Este plato solo tiene una complicación: elaborar una buena salsa de tomate. Y como esta es de las más sencillas del mundo, en este caso se trata de un plato extremadamente fácil.
En una cazuela grande con el aceite, ponemos a sofreír las cebollas picadas junto con los dientes de ajo, también picados, durante unos quince minutos, a fuego lento.
Escaldamos los tomates: les hacemos una cruz en la base con un cuchillo y los sumergimos menos de un minuto en agua hirviendo. Los refrescamos y les quitamos la piel y las semillas —si no se puede porque están tan maduros que se deshacen, los pondremos directamente en la cazuela con piel y semillas.
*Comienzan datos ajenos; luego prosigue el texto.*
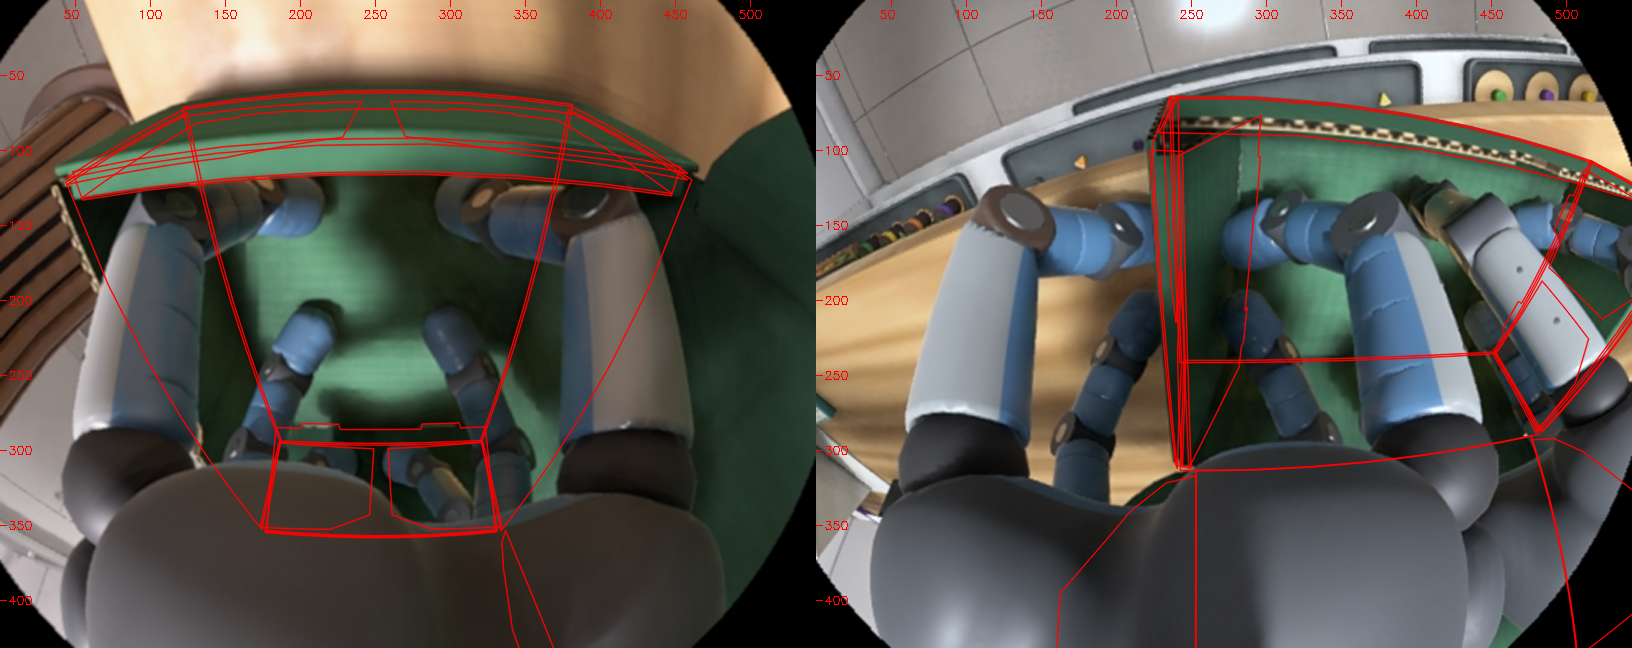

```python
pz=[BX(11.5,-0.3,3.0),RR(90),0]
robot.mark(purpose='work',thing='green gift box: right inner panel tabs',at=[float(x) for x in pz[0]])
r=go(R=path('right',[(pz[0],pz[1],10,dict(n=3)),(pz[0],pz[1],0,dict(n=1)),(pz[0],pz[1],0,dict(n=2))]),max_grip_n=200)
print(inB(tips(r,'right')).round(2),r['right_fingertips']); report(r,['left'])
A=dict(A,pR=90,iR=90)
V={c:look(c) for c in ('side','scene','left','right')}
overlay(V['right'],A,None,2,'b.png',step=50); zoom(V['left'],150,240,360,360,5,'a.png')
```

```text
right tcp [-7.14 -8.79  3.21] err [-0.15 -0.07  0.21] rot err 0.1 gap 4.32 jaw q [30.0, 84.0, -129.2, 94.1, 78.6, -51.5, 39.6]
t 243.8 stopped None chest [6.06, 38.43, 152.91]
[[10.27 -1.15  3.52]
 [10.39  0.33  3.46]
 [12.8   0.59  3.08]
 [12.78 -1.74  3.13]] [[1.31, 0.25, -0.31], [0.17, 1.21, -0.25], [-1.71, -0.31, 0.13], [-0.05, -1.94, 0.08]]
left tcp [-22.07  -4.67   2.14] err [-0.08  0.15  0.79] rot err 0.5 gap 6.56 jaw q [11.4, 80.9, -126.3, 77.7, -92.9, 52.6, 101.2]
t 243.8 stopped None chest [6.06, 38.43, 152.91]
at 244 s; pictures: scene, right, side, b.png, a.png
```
Salpimentamos, tapamos la cazuela y dejamos cocer a fuego lento durante 50 minutos. Una vez hecho, trituramos el tomate ligeramente. No tiene que quedar perfecto: si quedan algunos trozos, aún mejor, ya que esta preparación está entre la salsa y el sofrito.
Hervimos la pasta en abundante agua con sal, siguiendo las instrucciones del fabricante. Cuando esté al dente, la servimos con la salsa por encima y terminamos con unas hojas de albahaca fresca y queso parmesano rallado.